Chaque été, lorsque je débarque à Montréal, je tombe sur le festival Juste pour rire. Et quand j’écris « je tombe », je veux bien dire « tomber », comme dans « tomber de haut ». J’ai chaque fois l’impression que cette foire du rire a privatisé la moitié de la ville. J’imagine le jour où les douaniers m’accueilleront à Dorval avec un nez de clown, un gros rire bien gras et un petit bonhomme vert imprimé sur les formulaires de douane. Je suis toujours surpris de découvrir les centaines de pages que consacre une certaine presse, le plus souvent complaisante, à un événement qui, partout ailleurs, serait traité sur le mode mineur. Et je ne parle pas des heures et des heures de télévision qui sont autant de publicités gratuites destinées à estourbir le consommateur.

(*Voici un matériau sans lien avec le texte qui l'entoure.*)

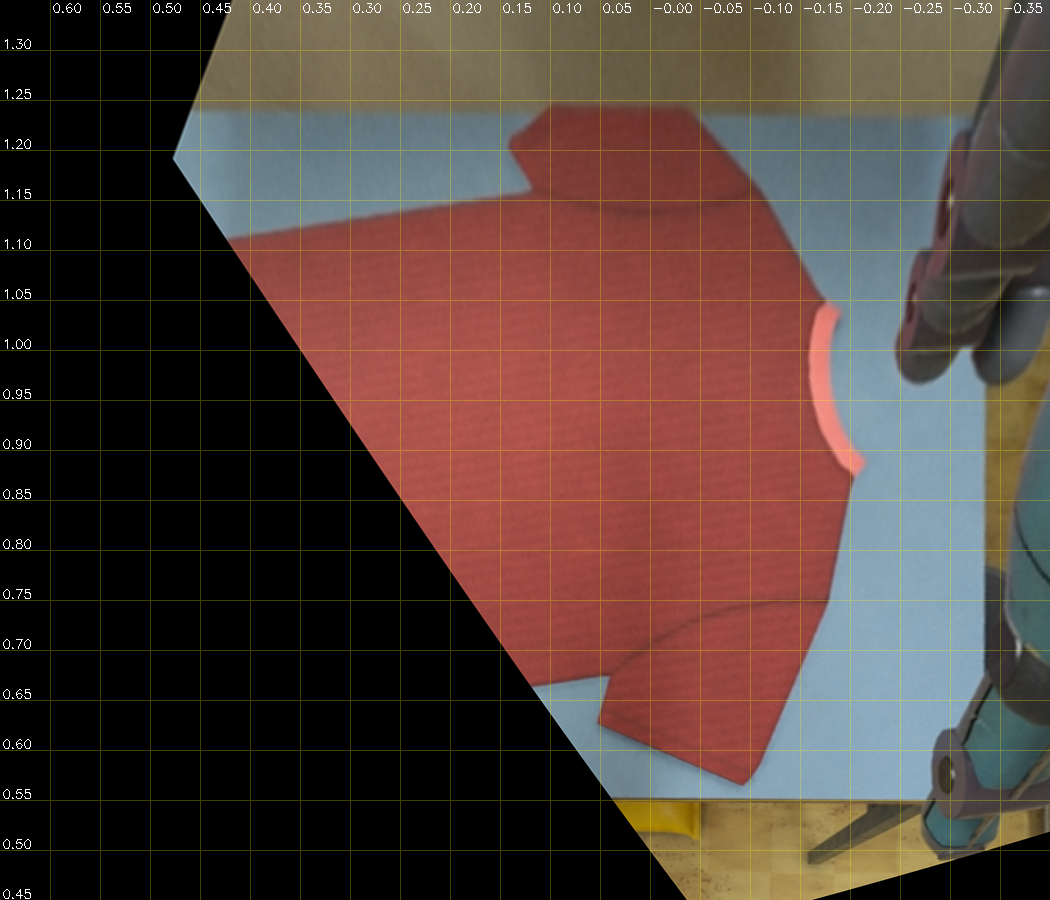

Cette année, le festival fête ses 30 ans. Ce pourrait être l’occasion de réfléchir à la place qu’occupe au Québec ce que l’on nomme, le plus souvent à tort, l’« humour ». Introduit par Voltaire dans la langue française, ce mot (venu du français et passé par l’anglais) désignait une plaisanterie fine teintée d’ironie. L’écrivain Chesterton l’associait même à une certaine humilité. Pour ces maîtres de la satire et de l’ironie, parler d’un festival de l’humour à Montréal relèverait du sophisme. La semaine dernière, j’écoutais un reportage sur les 30 ans du festival. Est-ce par crainte de passer pour un mauvais coucheur ou par servilité à l’égard des millions que rapporte l’événement, toujours est-il qu’il semblait plus difficile d’écorcher les grands manitous du rire qu’il ne l’était de critiquer nos évêques à l’époque dite de la « Grande Noirceur ».

Il y aurait pourtant tant à dire. Que l’on songe seulement à la place qu’occupaient il y a 30 ans ceux qui faisaient profession de faire rire. Les rares génies, comme Marc Favreau et Yvon Deschamps, officiaient à la Place des Arts. Des comédiennes exceptionnelles, comme Denise Filiatrault et Dominique Michel, avaient leur émission de télévision. Les autres se contentaient du Théâtre des variétés et des cabarets, ce qui n’était pas une honte. L’école était peut-être dure, mais c’était une école. Aujourd’hui, le premier venu a droit au tapis rouge. L’engeance a tout envahi et les deux tiers des spectacles sont qualifiés d’« humour ». Je me demande si, dans cette cohue, un Devos ou un Guimond arriveraient à exister. Même les émissions d’information ont leur comique de service, quand ce ne sont pas les journalistes qui font les plaisantins aux frais de la princesse. Or il y a une contradiction à prétendre être le fou du roi et à revendiquer la place du souverain. À partir du moment où le fou s’assoit sur le trône, n’y a-t-il pas quelque chose de pourri au royaume du rire ?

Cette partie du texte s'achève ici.